Kim and I moved into a new house on July 1st. Well, it’s new to us. The house itself was actually built in 1948 — or before. According to neighborhood gossip, the house survived the 1948 Vanport flood, was sawed in half, moved here, then put back together. (I’m not sure why somebody would haul this house twenty miles and up a massive hill, but maybe they got a great deal on it?)

Anyhow, when we moved in, we knew we were downsizing. The condo we’d lived in for the previous four years had 1550 square feet of space. We each had individual offices. This new place only has 1250 square feet, and there isn’t room for both of us to have an office.

After some thought, I decided it made sense to construct an outbuilding to serve as my writing studio.

Picking a Building

First, I had to research zoning laws in our area. Because we’re in unincorporated Clackamas County (and not inside any city limits), we don’t need permits to put up any building less than 200 square feet in size — as long as the average height is less than ten feet. (The building can’t have wiring or plumbing either. Those also require permits.)

With those basic parameters, I began doing some research.

First, I emailed my friend Pete (a.k.a. Mr. Money Mustache), who recently built a fancy studio of his own. Because Pete is handy — carpentry is his hobby! — he did everything himself. Having seen his studio first-hand, I can tell you it’s awesome. “That’s probably outside your skillset,” he told me. “I recommend you order a pre-fab building from a place online.”

Pete recommended a company in Colorado. While their buildings were indeed awesome, they were also expensive. I wasn’t willing to put $25,000 into my writing studio. But I might be willing to spend half that amount!

Further research online revealed even more awesome custom sheds, but always at custom prices. I was frustrated.
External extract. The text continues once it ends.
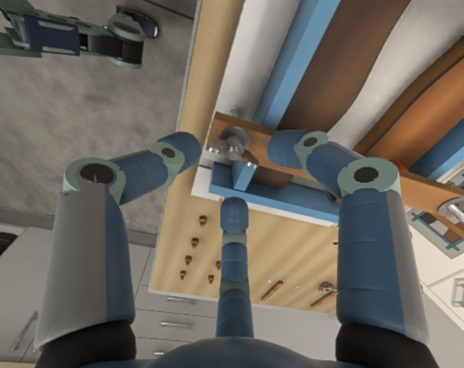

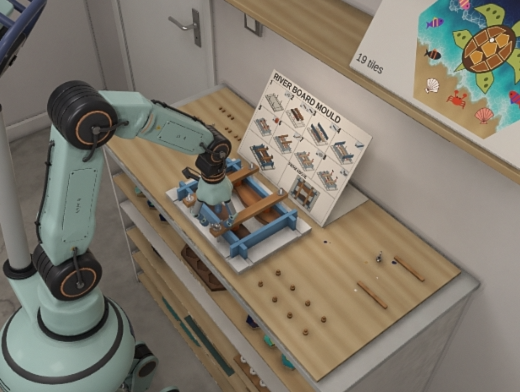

Then one day while at Home Depot, I noticed they had a bunch of garden sheds in the parking lot. Most weren’t really suitable, but a few were. I took home some propaganda. I also stopped by other hardware stores to see what they offered. Turns out there are lots of options. Most of these building are suitable only to store Christmas lights and garden gear, but some could be converted to use as a writing studio.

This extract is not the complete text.